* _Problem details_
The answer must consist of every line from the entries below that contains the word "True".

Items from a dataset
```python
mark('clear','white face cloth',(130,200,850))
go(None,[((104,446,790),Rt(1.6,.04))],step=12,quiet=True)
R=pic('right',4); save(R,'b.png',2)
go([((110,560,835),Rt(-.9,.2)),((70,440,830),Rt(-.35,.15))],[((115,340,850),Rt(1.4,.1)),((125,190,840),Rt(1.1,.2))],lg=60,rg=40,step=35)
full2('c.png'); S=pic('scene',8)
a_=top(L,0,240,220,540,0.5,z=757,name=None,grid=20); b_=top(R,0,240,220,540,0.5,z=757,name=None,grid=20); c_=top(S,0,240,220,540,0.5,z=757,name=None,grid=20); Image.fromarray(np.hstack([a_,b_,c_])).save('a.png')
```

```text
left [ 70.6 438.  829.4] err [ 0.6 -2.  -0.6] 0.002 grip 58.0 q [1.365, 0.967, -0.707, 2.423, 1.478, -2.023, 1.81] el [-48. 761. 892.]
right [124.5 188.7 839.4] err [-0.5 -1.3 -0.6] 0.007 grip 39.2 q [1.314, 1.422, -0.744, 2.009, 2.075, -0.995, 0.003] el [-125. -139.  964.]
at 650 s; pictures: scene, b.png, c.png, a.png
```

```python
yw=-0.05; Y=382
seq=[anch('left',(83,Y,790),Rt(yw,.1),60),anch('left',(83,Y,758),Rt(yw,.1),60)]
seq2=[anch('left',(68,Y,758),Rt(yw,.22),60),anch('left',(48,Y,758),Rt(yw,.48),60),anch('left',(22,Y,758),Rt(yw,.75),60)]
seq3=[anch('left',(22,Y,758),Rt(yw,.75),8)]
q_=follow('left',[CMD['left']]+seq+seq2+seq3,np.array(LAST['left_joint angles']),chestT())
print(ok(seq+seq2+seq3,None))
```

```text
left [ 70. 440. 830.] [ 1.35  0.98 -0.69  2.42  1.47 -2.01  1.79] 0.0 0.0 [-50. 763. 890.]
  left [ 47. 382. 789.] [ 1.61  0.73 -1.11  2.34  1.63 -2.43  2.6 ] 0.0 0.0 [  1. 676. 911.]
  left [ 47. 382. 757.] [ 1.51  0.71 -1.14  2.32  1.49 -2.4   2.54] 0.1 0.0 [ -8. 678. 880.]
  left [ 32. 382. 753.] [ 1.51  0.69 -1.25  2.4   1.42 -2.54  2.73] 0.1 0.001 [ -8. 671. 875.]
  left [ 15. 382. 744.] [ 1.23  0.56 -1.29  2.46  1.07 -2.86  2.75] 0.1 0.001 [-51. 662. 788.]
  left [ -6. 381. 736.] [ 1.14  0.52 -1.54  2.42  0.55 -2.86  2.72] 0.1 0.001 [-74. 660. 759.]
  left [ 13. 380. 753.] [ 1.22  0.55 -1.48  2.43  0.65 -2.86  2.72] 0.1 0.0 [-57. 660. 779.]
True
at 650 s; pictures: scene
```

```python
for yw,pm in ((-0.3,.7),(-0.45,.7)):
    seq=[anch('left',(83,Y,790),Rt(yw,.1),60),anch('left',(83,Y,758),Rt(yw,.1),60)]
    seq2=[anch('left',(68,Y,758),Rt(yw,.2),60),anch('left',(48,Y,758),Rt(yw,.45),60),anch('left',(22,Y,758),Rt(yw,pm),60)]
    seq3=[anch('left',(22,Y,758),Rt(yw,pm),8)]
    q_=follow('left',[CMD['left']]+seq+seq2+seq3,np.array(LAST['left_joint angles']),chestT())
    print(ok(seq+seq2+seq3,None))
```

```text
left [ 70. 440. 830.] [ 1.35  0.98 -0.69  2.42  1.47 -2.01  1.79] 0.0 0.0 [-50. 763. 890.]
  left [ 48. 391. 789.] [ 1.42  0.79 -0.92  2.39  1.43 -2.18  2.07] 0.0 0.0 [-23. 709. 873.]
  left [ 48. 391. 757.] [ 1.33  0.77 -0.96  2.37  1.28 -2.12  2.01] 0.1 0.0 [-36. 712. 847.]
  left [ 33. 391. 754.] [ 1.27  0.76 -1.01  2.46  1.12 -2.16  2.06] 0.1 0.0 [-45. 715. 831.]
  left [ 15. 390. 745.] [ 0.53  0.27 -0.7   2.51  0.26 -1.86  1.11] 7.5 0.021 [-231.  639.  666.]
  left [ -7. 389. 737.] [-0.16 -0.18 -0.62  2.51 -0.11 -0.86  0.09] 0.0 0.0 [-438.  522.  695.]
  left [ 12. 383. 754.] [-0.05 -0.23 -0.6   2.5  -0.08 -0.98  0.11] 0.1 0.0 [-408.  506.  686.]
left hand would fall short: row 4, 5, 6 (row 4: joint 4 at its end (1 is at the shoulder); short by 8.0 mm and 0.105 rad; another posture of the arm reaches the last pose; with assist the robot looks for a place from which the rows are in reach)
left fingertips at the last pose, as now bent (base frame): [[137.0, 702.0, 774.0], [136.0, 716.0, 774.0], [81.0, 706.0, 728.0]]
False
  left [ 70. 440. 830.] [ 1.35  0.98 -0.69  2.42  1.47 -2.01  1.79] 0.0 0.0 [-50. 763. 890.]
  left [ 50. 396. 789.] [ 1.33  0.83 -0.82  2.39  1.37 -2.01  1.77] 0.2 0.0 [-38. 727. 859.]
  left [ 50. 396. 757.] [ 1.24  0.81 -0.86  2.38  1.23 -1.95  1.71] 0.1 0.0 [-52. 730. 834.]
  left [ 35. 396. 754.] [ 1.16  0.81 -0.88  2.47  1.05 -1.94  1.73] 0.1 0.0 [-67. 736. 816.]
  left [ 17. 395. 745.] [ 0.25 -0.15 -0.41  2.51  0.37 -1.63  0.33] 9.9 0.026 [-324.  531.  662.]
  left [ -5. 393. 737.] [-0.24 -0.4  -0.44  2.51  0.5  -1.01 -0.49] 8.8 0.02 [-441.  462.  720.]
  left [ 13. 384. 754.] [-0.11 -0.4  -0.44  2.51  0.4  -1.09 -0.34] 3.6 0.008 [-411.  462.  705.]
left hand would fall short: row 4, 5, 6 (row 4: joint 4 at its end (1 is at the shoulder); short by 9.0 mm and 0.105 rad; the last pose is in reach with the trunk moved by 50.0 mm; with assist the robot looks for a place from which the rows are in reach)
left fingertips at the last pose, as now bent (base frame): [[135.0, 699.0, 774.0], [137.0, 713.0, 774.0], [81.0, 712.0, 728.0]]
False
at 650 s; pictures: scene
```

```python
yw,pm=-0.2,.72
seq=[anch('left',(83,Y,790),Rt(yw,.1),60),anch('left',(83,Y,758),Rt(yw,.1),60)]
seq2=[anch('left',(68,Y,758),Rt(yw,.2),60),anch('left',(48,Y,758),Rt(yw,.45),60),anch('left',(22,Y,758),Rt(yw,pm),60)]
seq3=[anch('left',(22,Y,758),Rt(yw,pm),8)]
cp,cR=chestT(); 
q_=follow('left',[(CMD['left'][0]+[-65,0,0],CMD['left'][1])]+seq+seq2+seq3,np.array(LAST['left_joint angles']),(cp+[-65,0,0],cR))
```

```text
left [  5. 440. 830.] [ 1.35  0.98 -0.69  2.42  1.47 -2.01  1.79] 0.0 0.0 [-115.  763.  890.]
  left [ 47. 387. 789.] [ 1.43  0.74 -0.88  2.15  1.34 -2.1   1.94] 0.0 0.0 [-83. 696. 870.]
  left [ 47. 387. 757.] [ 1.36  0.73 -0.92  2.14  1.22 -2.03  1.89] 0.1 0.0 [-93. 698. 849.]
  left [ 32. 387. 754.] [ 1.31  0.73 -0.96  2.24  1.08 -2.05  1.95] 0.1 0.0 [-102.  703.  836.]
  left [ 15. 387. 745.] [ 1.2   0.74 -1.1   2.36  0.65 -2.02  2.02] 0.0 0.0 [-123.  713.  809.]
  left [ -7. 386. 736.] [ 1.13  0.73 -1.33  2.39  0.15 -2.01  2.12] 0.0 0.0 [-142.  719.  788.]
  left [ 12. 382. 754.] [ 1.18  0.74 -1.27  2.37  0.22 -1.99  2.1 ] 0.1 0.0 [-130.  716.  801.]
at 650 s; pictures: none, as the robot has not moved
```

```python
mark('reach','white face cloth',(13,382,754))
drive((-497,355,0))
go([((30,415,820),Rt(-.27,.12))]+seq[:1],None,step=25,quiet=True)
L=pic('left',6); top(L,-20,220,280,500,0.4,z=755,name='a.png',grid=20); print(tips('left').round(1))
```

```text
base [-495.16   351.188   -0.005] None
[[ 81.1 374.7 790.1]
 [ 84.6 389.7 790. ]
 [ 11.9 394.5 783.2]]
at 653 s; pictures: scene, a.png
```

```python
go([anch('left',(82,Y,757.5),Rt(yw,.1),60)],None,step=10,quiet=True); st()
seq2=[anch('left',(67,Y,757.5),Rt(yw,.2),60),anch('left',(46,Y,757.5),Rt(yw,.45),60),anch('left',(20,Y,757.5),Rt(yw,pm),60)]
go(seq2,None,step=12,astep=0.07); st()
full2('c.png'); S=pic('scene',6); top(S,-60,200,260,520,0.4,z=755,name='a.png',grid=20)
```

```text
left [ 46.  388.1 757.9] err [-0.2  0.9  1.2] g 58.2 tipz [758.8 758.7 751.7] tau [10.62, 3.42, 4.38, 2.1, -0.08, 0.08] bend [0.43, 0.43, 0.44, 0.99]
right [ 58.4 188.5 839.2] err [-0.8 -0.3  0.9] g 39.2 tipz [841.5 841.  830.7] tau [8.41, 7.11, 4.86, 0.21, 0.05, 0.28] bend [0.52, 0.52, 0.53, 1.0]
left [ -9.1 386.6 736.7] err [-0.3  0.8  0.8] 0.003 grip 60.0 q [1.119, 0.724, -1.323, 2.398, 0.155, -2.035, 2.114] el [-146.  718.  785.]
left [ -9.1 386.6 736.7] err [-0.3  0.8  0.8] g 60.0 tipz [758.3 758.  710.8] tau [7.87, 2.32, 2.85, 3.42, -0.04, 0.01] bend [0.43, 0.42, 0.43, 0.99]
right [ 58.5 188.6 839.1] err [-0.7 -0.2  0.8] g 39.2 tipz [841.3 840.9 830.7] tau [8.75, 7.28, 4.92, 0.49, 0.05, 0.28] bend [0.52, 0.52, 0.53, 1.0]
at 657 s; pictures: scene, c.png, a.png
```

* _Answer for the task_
go(None,[((104,446,790),Rt(1.6,.04))],step=12,quiet=True)
True
go([((30,415,820),Rt(-.27,.12))]+seq[:1],None,step=25,quiet=True)
go([anch('left',(82,Y,757.5),Rt(yw,.1),60)],None,step=10,quiet=True); st()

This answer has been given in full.